David Martin, à La Réunion

En Guyane
L’Amazonie transformée en savane
Les conditions climatiques risquent de devenir extrême. Les températures moyennes annuelles en Guyane pourraient augmenter de 3,3 °C, avec une élévation plus marquée en juin-juillet-août. Les précipitations pourraient, elles, augmenter fortement de décembre à février tout en diminuant de façon importante de juin à août.
Aussi incroyable que cela puisse paraître l’Amazonie est menacée d’assèchement. Selon des chercheurs brésiliens, elle pourrait devenir savane d’ici 2100. L’étude se base sur un événement survenu en 2005. « Les températures de surface de l’océan Atlantique tropical nord ont été particulièrement élevées, ce qui a causé une dépression au-dessus de cette zone », souligne le rapport. Les précipitations ont été réduites, les rivières se sont asséchées et la forêt a brûlé. L’UICN et l’ORNEC craignent donc qu’ « une augmentation durable des températures de l’océan Atlantique, comme celle observée en 2005, affecte profondément la forêt amazonienne ».
Les rapporteurs jugent qu’ « une hausse des températures de 5 à 8 degrés accompagné d’une baisse des précipitations de 15 % pendant la saison sèche, pourrait transformer le paysage de l’Amazonie en une véritable savane ».
La biodiversité en danger
Le bassin amazonien contient 50 % de la biodiversité mondiale. Les conséquences du réchauffement pour la biodiversité seraient donc « considérables », 43 % des espèces étudiées deviendraient non-viables en 2095. Sans compter que l’Amazonie est l’un des poumons de la planète.
Production agricole en baisse
Une réduction des précipitations pourrait diminuer les rendements de production et favoriser l’infestation de pestes. Conséquence : les surfaces agricoles devraient être étendues, contribuant ainsi à la déforestation.

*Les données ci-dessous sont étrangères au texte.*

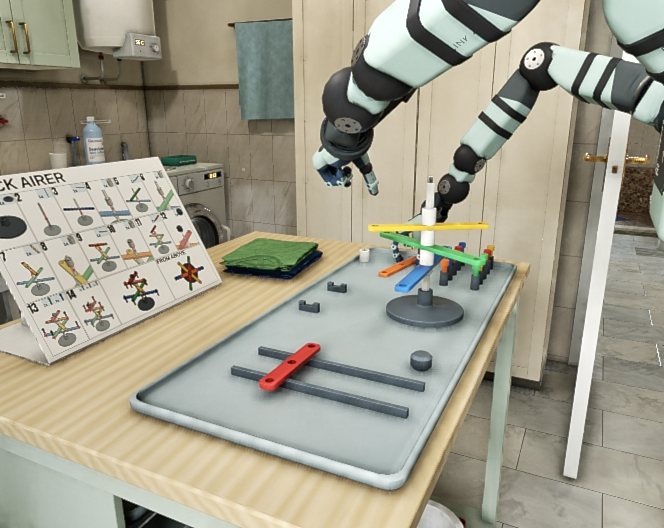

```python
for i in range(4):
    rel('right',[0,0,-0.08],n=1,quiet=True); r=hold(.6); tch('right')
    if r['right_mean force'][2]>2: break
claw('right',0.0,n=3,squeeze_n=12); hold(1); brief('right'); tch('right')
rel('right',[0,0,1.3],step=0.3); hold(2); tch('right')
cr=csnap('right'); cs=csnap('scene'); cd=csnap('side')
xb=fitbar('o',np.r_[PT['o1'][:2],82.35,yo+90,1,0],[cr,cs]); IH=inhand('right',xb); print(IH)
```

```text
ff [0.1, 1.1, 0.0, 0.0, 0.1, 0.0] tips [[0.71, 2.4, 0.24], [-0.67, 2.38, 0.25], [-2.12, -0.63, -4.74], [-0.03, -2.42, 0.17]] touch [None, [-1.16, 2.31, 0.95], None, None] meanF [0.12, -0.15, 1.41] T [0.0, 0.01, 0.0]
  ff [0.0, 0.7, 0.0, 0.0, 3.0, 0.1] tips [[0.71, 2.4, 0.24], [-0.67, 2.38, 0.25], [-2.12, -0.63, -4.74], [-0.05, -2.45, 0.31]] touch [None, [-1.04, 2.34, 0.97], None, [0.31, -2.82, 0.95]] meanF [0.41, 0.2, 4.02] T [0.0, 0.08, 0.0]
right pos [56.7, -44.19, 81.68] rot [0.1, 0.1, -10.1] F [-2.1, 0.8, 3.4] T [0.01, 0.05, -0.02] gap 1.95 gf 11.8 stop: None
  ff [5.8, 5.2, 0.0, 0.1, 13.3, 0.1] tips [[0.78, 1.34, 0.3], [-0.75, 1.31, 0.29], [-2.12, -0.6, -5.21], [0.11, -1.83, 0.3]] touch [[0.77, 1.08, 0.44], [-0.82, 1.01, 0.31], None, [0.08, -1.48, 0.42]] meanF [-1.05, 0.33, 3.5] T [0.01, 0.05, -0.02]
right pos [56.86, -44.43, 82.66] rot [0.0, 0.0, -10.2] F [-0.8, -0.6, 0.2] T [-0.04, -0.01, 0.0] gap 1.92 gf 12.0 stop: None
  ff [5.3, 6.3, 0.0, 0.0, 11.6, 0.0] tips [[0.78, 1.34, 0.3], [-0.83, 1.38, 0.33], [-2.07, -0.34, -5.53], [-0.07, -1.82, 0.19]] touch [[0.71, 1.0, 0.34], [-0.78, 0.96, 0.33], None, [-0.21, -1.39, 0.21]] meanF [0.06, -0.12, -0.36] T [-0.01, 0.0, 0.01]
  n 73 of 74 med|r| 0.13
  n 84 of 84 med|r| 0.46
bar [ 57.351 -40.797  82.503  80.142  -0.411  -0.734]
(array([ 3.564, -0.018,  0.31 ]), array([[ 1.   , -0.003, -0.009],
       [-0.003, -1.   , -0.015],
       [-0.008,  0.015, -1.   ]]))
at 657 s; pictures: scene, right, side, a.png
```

Augmentation des risques sanitaires
Durant la période humide, l’accroissement des précipitations pourrait provoquer des inondations et engendrer des épidémies comme la malaria ou la dengue ou des maladies infectieuses comme le choléra ou la méningite.

Borloo : « Une conférence historique »
La Réunion accueille du 7 au 11 juillet une conférence sur le changement climatique et la biodiversité dans l’outre-mer européen (28 territoires ou régions de six pays). Quelque 400 experts internationaux planchent sur ces questions. Le ministre de l’Ecologie, Jean-Louis Borloo, a ouvert ces cinq jours au programme très dense. Cette réunion est la première de la présidence française de l’Union européenne. « Avec le président de la République et le Premier ministre, nous étions absolument déterminés à ce que cet événement ait lieu sous la présidence française européenne », a-t-il déclaré. Il a jugé la conférence « historique » pour définir la stratégie européenne de lutte contre le réchauffement climatique et la perte de biodiversité.
« Si dans sept ans, l'ensemble des régions du monde n'a pas globalement pris des mesures, nous risquons d'entrer dans l'irréversible », a indiqué le ministre. Pour lui après « le financement du capital et du travail », il va falloir « rémunérer le capital des fruits de la nature, le seul en raréfaction ».
Avant lui, le président du Conseil régional, Paul Vergès avait rappelé les efforts de La Réunion pour « l’autonomie énergétique de l’île avant 2025 ». Il a noté avec regret qu’ « arrêter l’érosion de la biodiversité à l’horizon 2010 semble hors de portée ».
Le secrétaire d'État à l'Outre-mer, Yves Jégo, clôturera les travaux vendredi. 30 000 euros seront pris sur le budget de la conférence afin de compenser les émissions de CO2 de l’événement. Ils financeront des projets de reforestation dans l’océan Indien (notamment à Madagascar).